По инициативе полковника Апонте вся семья, даже старшие дочери с мужьями, уезжала из городка. Уехали так, что никто не заметил, — народ устал и разбрелся по домам — единственные, кто устоял на ногах после того непоправимого дня и не спал, были мы, хоронившие Сантьяго Насара. Семья покидала город, как распорядился алькальд, на то время, пока улягутся страсти, однако назад больше не вернулась. Пура Викарио прикрыла тряпицей лицо возвращенной дочери, чтобы никто не увидел следы от побоев, и одела ее в огненно-красное платье, чтобы никому не подумалось, будто она в трауре по тайному возлюбленному. Прежде чем уехать, мать попросила отца Амадора исповедать в тюрьме сыновей, но Педро Викарио от исповеди отказался и убедил брата, что им каяться не в чем. Близнецы остались одни, и когда пришел день их отправки в Риоачу, они были совершенно спокойны и уверены в собственной правоте, и не захотели, чтобы их выводили ночью, как их семью, — но средь бела дня и с открытыми лицами. Понсио Викарио, отец, вскоре умер. «Горевал-маялся и не вынес», — сказала мне Анхела Викарио. Когда близнецов выпустили, они остались в Риоаче, откуда всего день пути до Манауре, где жила вся семья. Туда и приехала Пруденсия Котес, чтобы выйти замуж за Пабло Викарио, который обучился ювелирному делу в мастерской отца и стал изысканным ювелиром. Педро Викарио, которому не дались ни любовь, ни ремесло, по прошествии трех лет снова поступил на службу в армию, дослужился до сержанта, но в одно прекрасное утро его отряд, распевая похабные песни, вторгся на территорию, охваченную герильей, и с тех пор о них больше не слышали.
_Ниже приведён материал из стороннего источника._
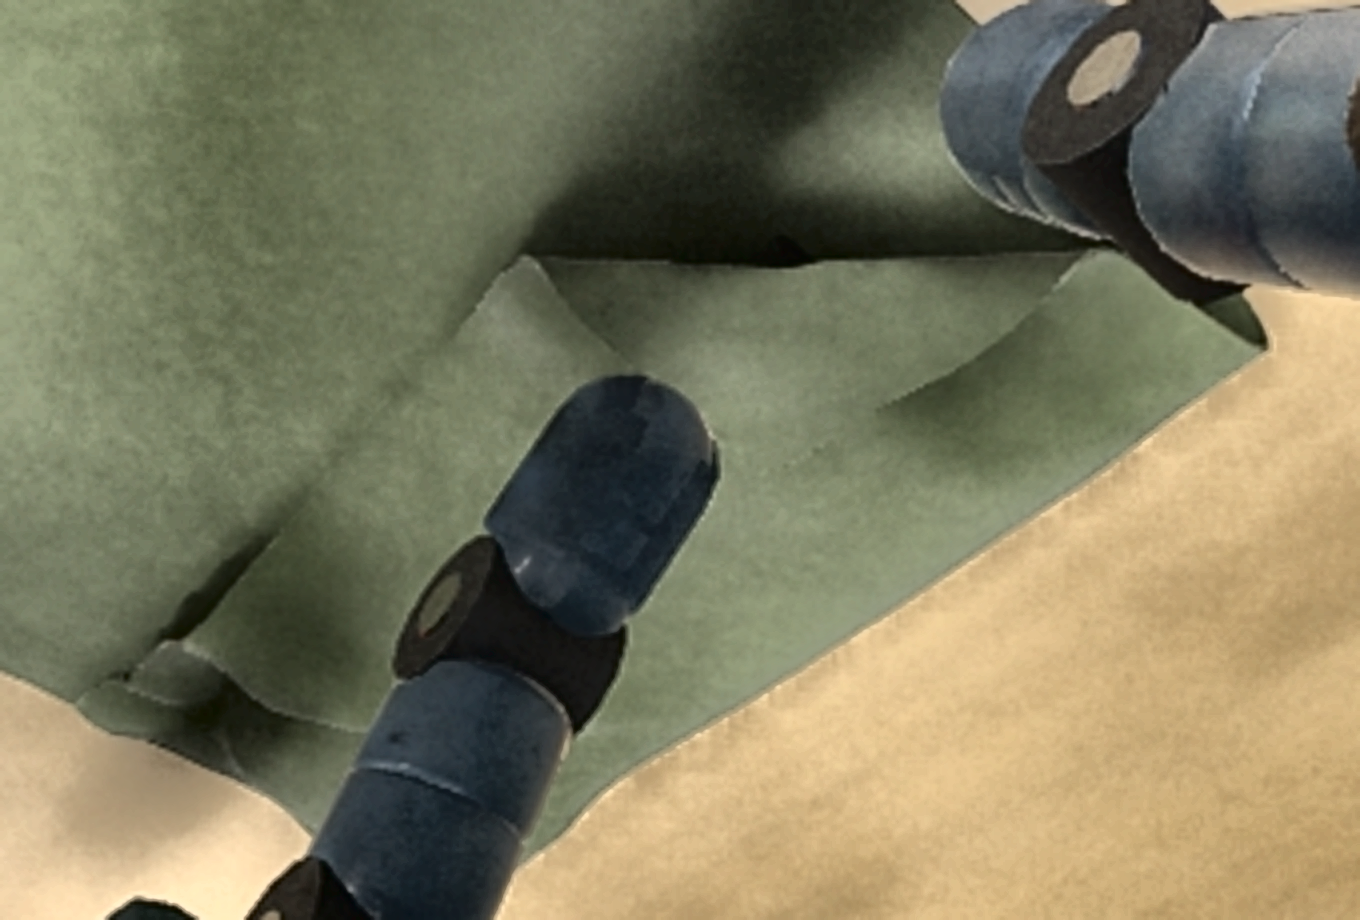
В глазах большинства жертвой был только один человек: Байардо Сан Роман. Считалось, что остальные герои этой трагедии с достоинством и даже определенным величием сыграли завидную роль, назначенную им судьбой. Сантьяго Насар искупил оскорбление, братья Викарио доказали, что они мужчины, честь сестры была защищена. Единственным, кто потерял все, был Байардо Сан Роман, «бедняга Байардо», таким он всем и запомнился на годы. Однако тогда о нем забыли — и не вспомнили до следующей субботы, когда луна пошла на ущерб, и вдовец Ксиус рассказал алькальду, что видел, как над его прежним домом била крыльями светящаяся птица, и что, верно, это душа его жены блуждала — требовала своего. Алькальд ударил себя по лбу, но это не имело никакого отношение к тому, что видел вдовец.
— Черт подери! — воскликнул он. — Как же я забыл про этого беднягу!
Он поднялся с патрулем на холм; автомобиль с откинутым верхом стоял перед виллой, в спальне одиноко горел свет, но на стук никто не ответил. Тогда взломали боковую дверь и обежали одну за другой все комнаты, освещенные ущербной луной. «Все в доме было как будто под водой», — рассказал мне алькальд. Байардо Сан Роман в бессознательном состоянии лежал на кровати, в брюках и шелковой рубашке, в каких видела его во вторник на рассвете Пура Викарио, но только без башмаков. На полу у кровати полно было пустых бутылок и еще больше — не раскупоренных, но никаких следов еды.